Accidental Competition - This is where partners see Azure Stack as a way to compete with Azure, rather than supplement it. The question here is whether Microsoft can sufficiently ensure that partners selling Azure Stack see it as an adjunct, rather than a replacement, for fully public Azure.
Partner Conundrum – Related to above, how to ensure that partners, who themselves feel incredibly threatened by the public cloud, don’t see Azure Stack as a way to hold customers within a legacy model
Implementation Cost – running a private cloud is more complex (read: more expensive) than running legacy infrastructure. As the complexity of the private cloud increases, so does the cost. How to resolve these diseconomies of scale?
Product Issues – Running a cloud (of any flavor) is hard. The more high-level services that Microsoft includes with Azure Stack, the more difficult that becomes. Thus Microsoft has to balance a call for ever more feature support in Azure Stack, with the pressure to reduce management burden.

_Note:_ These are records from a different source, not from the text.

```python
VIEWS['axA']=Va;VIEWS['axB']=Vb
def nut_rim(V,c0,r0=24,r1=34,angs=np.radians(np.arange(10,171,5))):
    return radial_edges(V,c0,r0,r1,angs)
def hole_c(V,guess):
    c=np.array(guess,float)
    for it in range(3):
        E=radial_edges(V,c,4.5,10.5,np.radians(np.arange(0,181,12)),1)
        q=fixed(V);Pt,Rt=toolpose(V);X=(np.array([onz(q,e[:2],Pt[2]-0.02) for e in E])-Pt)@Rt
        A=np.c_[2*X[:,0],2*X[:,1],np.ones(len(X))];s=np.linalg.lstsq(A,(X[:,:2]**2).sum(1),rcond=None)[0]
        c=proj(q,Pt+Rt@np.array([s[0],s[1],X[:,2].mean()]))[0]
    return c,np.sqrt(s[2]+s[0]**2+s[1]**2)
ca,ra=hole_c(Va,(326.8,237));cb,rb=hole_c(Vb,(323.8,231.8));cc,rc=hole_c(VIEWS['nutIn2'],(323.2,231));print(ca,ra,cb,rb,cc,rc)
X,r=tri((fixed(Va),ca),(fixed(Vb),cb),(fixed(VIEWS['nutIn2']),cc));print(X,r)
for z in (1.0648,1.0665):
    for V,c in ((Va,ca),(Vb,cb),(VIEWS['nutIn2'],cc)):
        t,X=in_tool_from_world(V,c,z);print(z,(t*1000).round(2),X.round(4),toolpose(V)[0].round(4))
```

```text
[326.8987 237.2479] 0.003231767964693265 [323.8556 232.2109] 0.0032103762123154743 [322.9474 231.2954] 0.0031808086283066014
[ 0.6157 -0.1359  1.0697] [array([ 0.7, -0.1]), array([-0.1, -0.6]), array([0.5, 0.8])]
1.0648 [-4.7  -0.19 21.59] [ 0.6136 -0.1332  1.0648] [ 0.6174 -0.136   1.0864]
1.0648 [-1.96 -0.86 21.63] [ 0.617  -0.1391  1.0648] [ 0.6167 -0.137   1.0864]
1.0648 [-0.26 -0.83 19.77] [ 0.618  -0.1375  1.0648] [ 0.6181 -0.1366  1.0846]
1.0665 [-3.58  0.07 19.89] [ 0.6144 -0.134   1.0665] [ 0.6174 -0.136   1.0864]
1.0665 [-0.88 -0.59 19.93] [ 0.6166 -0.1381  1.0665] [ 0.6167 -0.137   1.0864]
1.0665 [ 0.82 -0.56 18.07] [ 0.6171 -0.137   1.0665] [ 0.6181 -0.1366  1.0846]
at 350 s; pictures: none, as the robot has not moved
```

Serverless and an Intelligent Edge? – Is Azure Stack a valid edge play? Wade says no since too much is left which can go wrong and which is out of the control of Microsoft themselves
MyPOV
It’s not a simple question. In my view, Azure Stack is a very valuable proposition, but in order to realize that potential value, Microsoft needs to be crystal clear about what it is and, more importantly, what it isn’t. The vast majority of issues that Wade points out are less about technology, and more about communication and go to market approaches. If Microsoft can resolve these issues, they’re onto a really good thing with Azure Stack, but don’t be fooled, the challenge is real.